On its corporate income tax return for the taxable year ended June 30, 1967, Conso did not claim a deduction for rent under the lease. On its corporate income tax return for the taxable year ended June 30, 1968, Conso deducted $163,612 for rent under the lease, computed by subtracting a credit of $13,388 from the sum of three $59,000 payments due on June 15, 1967. December 15, 1967, and June 15, 1968. On its corporate income tax return for the taxable year ended June 30, 1969, Conso deducted $147,895 for rent under the lease, computed by subtracting a credit of $8.925 from payments due of $57,820 for June 15, 1968, and of $99,000 for December 15, 1968.

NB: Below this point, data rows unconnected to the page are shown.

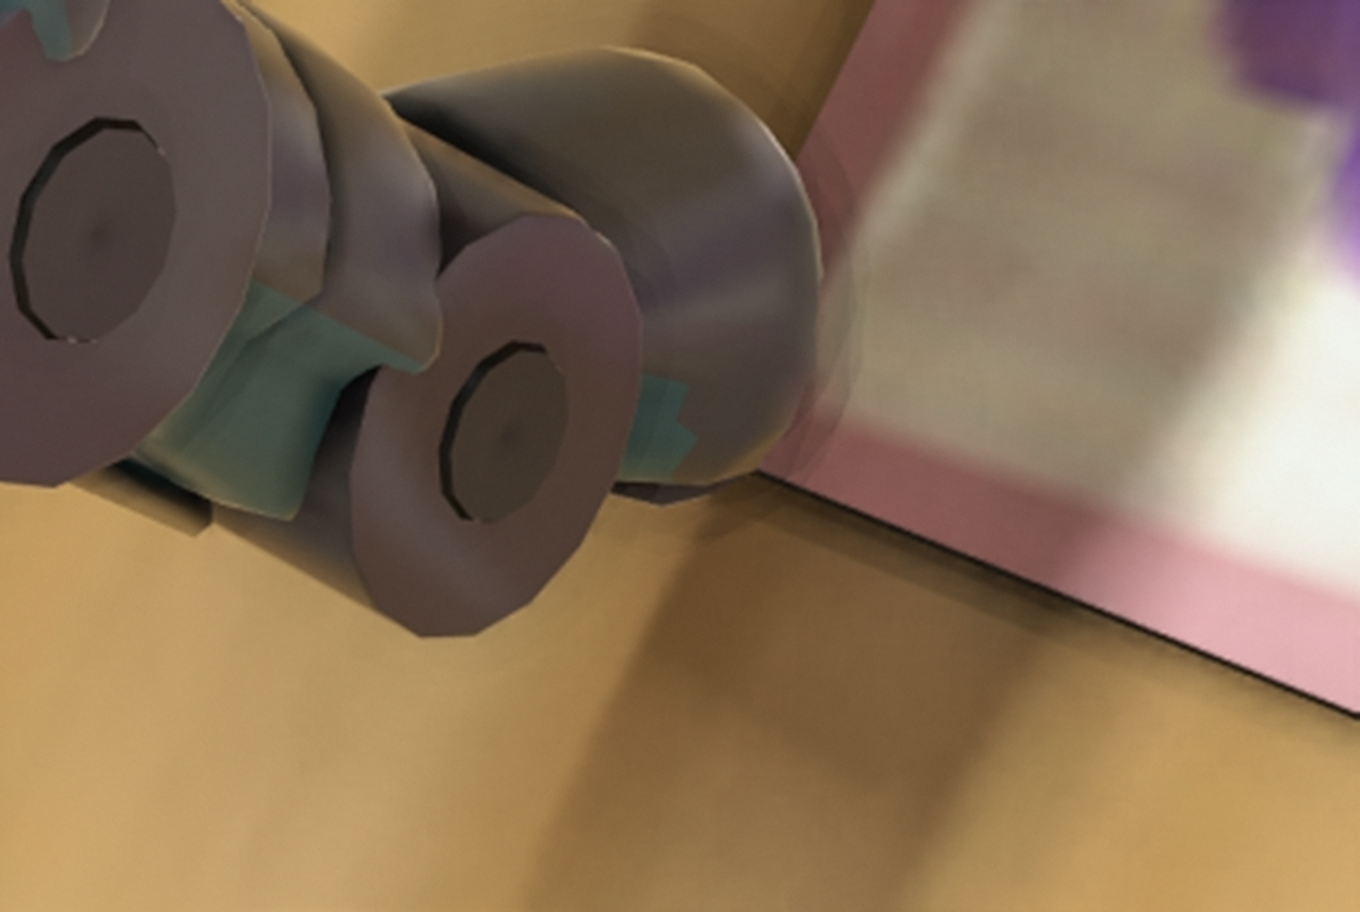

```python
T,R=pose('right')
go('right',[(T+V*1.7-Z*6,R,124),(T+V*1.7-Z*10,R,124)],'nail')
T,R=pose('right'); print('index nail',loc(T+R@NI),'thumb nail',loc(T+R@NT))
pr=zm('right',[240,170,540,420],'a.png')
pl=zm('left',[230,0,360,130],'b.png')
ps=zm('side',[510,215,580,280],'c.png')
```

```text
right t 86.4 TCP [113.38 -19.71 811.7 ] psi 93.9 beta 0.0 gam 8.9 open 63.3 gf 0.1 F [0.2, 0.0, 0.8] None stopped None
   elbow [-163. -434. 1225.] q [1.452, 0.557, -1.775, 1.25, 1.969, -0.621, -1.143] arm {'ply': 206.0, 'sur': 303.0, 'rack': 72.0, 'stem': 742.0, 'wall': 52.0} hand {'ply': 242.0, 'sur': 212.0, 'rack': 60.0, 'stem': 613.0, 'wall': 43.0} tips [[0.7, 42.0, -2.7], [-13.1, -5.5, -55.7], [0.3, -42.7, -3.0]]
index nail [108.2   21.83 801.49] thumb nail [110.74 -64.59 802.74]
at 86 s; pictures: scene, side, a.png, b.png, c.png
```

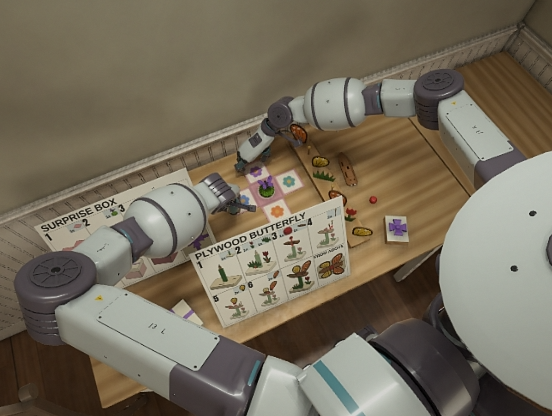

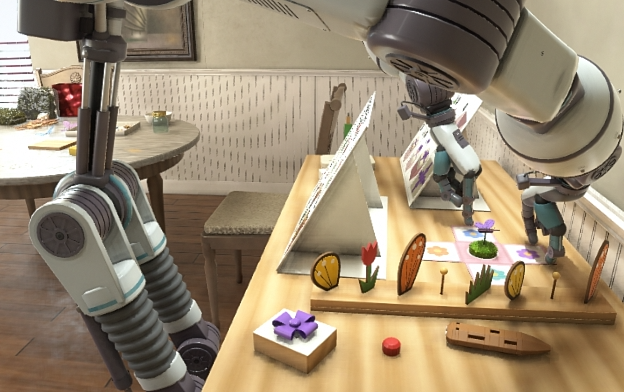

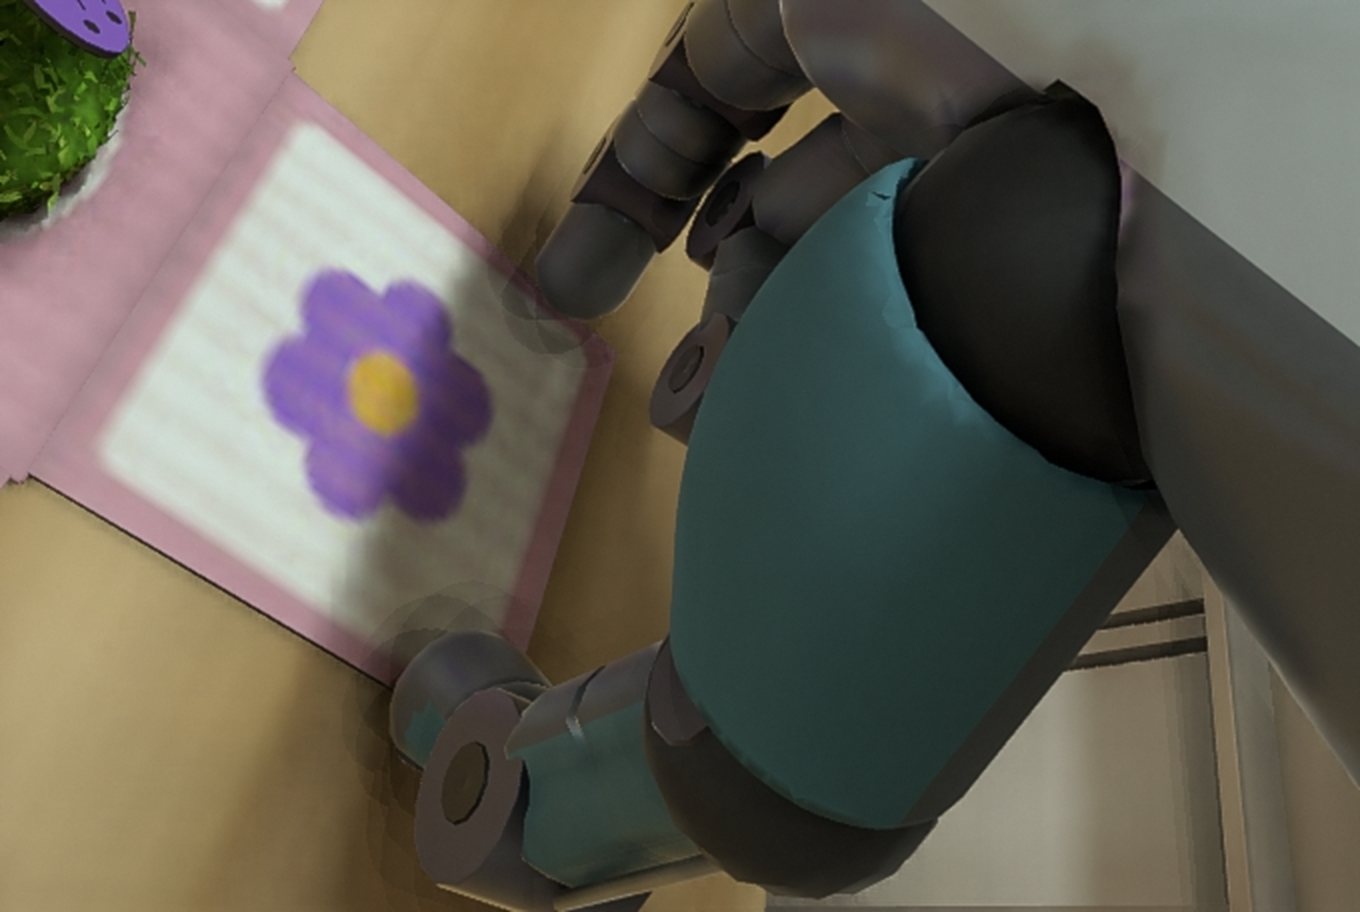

Conso had no economic interest in the manufacturing facility beyond the original 25-year term of the lease, other than renewal rights based upon a fair rental value. Conso had no right or duty to acquire an equity interest in the facility at any time.

We first must decide whether Conso was entitled to deduct the full amounts of basic rent as they became due. The amount of rental deductions properly accrued by Conso, an accrual basis taxpayer, in turn depends upon how credits resulting from surplus bond proceeds should be applied to those lease payments.

Petitioner contends that Conso committed itself to a 25-year obligation. Thus, Conso should deduct in each lease year an allocable part of that total commitment, reduced pro rata by an allocable part of the surplus bond proceeds credit for each lease year. Petitioner accordingly asserts that the full basic rent due each year is deductible, except for a reduction equal to 1/25 of the surplus bond proceeds credit. This is essentially how petitioner treated this transaction on its income tax returns for the years in issue.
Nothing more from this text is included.